Jul 22 2008

HHO Scam, Part IV: “It’s the Thermodynamics, Stupid!”

Published by Slick at 2:38 pm under Bad Business, Bad Science, Bad Technology, Petrochemicals, Scams

Gas Guzzler

Scientific theories are adjusted all the time by new observations. However, thermodynamics, the study of heat and work, has not changed fundamentally in decades. Everybody’s favorite scientist, Al Einstein, even said he thought it was the only physical theory that would never be overthrown.

As a quick lesson, here are the layman’s version of the Laws of Thermodynamics:

  • There is a game, and you must play. (Zeroth Law)
  • You can’t win at this game. (First Law)
  • You can’t break even, except on a very cold day. (Second Law)
  • It never gets that cold. (Third Law)

What’s all this mean? It means you don’t get something for nothing. Indeed, you can only lose, through inefficiencies, over time. For fuel economy, it means you can’t use the part of the output of the engine to produce something that, when consumed in the engine, boosts your performance beyond the initial energy content.

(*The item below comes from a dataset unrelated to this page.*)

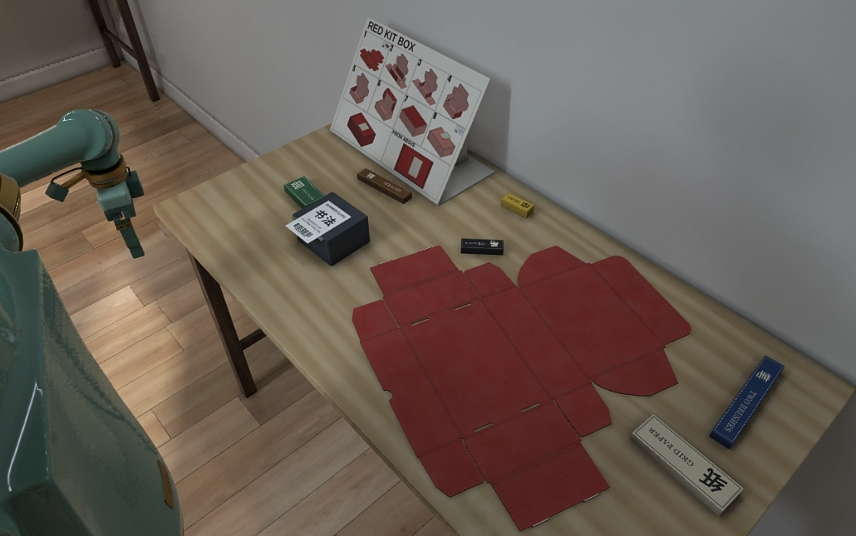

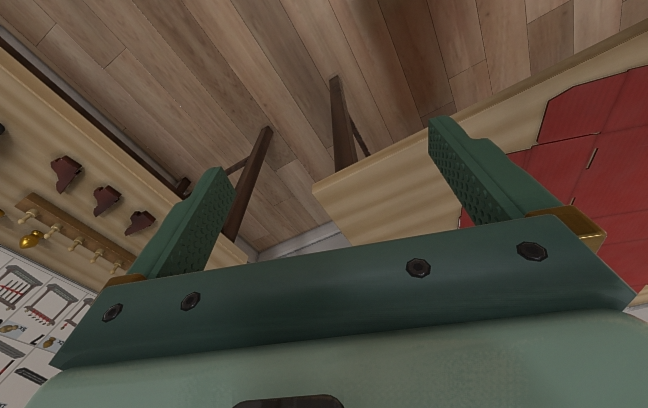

Let me translate that last bit. You put gas into a car engine through a carburetor or fuel injectors. That engine is burned, releasing energy. This energy pushes the pistons (or turbine blades, or whatever), converting energy/heat into motion.

That part you knew.

Car engines, however, are notoriously inefficient in a thermal sense. They make better heaters than motivators, in fact. That will be important in a few minutes. Also, the burning of gasoline isn’t quite complete; which is why we lug around those catalytic converters on the bottom of our vehicles.

Bear with me: Here’s where it gets tricky. The HHO gizmo uses electrical power from the alternator, which is being powered by the engine. That power is converted into some kind of gas, which is then fed back into the engine to drive energy. Thermodynamics kicks in here and says, simply, that you will spend more energy getting the gas and consuming it than you get back.

No Free Lunch.

Two possibilities still exist, however. The first is that the magic fufu-gas somehow improves the thermal efficiency of the engine. It doesn’t, however, as long as you don’t change the thermostat and some other components on the car. Once the engine is at operating temperature, it’s efficiency is dictated by the Carnot Cycle, which follows the Laws of Thermodynamics.

You’re stuck on that one.

But wait!, you say. What about improving the combustion of the fuel? (You then put on a smug face and shake your head up and down, doing the chicken-walk in victory.) Yes, that’s a possibility.

As it turns out, if you have a terribly out-of-tune engine in the first place, you might see a teensy bit of improvement. If your engine is performing "normally" then the short answer is, it takes 1.5 horsepower of energy, taken through the alternator and into the HHO generator, to produce enough gas to get back 0.5 horsepower.

Yes, you read that right. You lose 1 horsepower overall running the HHO producer. And that’s the best-case calculation; I’ve got the spreadsheet that demonstrates that for a typical, middle-of-the-road 3-liter engine operating at 40 mph for an hour. Sign up for the site and leave a comment, and I’ll send you the sheet. Or you can study the test data presented here.

If you really want to improve the thermal efficiency of your car a bit, let it run hotter. Of course, if you do that, it’ll wear out faster or suffer a catastrophic failure in a short distance. Probably not what you had in mind when you considered HHO.

Take a look at the plethora of YouTube videos on HHO. All the devices are fairly compact, using fairly small wires. They pump out an amazing amount of gas! But don’t let this fool you; that amount of gas is well less than 1% of the air volume your car will push through at 40 miles per hour. So it’s not likely units this size have enough oomph, even it it weren’t for the limitations of physical law.

And remember, you’ll have a performance loss by drawing more power off the alternator. Still no free lunch…

By the way: The HHO Generators I viewed on YouTube work; that is, they produce gas. That’s not a demonstration of capability!